Chang acknowledges there has been a decline in social mobility, that racial tension and anti-immigrant sentiment are flourishing, and that economic transformation has left many behind. But she says we also “need to recognize our current interventions are insufficient.”
“The path forward must include better solutions that will deliver the greater bang for buck and reach many people over time.”
Her formula for translating the power of a lean impact mindset, which she dives into in great detail in the book, is threefold:
- Think big.
- Start small.
- Relentlessly seek impact.
In a non-profit sector that often focuses on the scarcity of resources, we should focus on the transformation of mindset, she says.
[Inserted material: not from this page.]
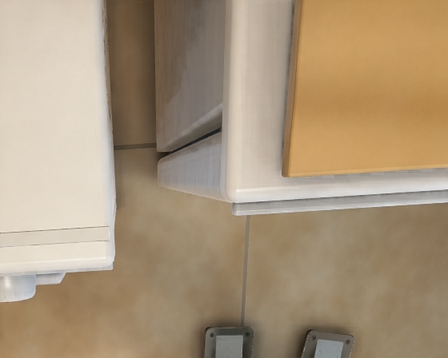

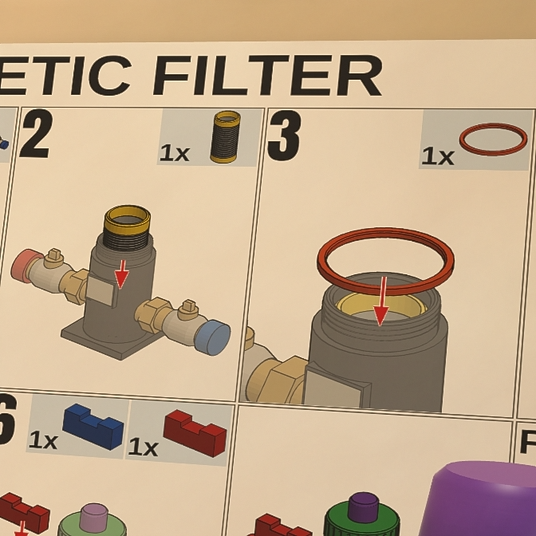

Think about the size of the problem, as opposed to the amount of resources, Chang writes.
In terms of finding the money for social innovation, Chang acknowledges it is much more difficult to devote resources to innovation in the non-profit sector than in the private sector . She suggests there are seven ways in which funding structures can get in the way of innovation: having a Grand Master Plan that doesn’t adapt, lack of consideration for overhead, creation of silos by funding restrictions, a project approach vs a solution approach, the pioneer gap or early stage capital investment, the long, slow process of granting, and reporting and compliance.
Still, she says is still possible to do so, and it starts with developing open and honest relationships with funders.
Chang believes in the strength of a market approach.
In his forward to the book, Eric Ries defines Lean Impactas a book that “discusses the ways organizations can serve their two very different, but equally important customers—funders and users—a crucial skill set for success in the world of social good.” And the book successfully fills that promise.
For people looking at scalable models, applying the lessons of Silicon Valley outside of established public institutions and through a market framework, there is a lot consider in this book, a book that offers a prescription for potential innovation in the charity sector and within charities themselves.
Ann Mei Chang has recently taken up the post of Chief Innovation Officer for @PeteButtigieg.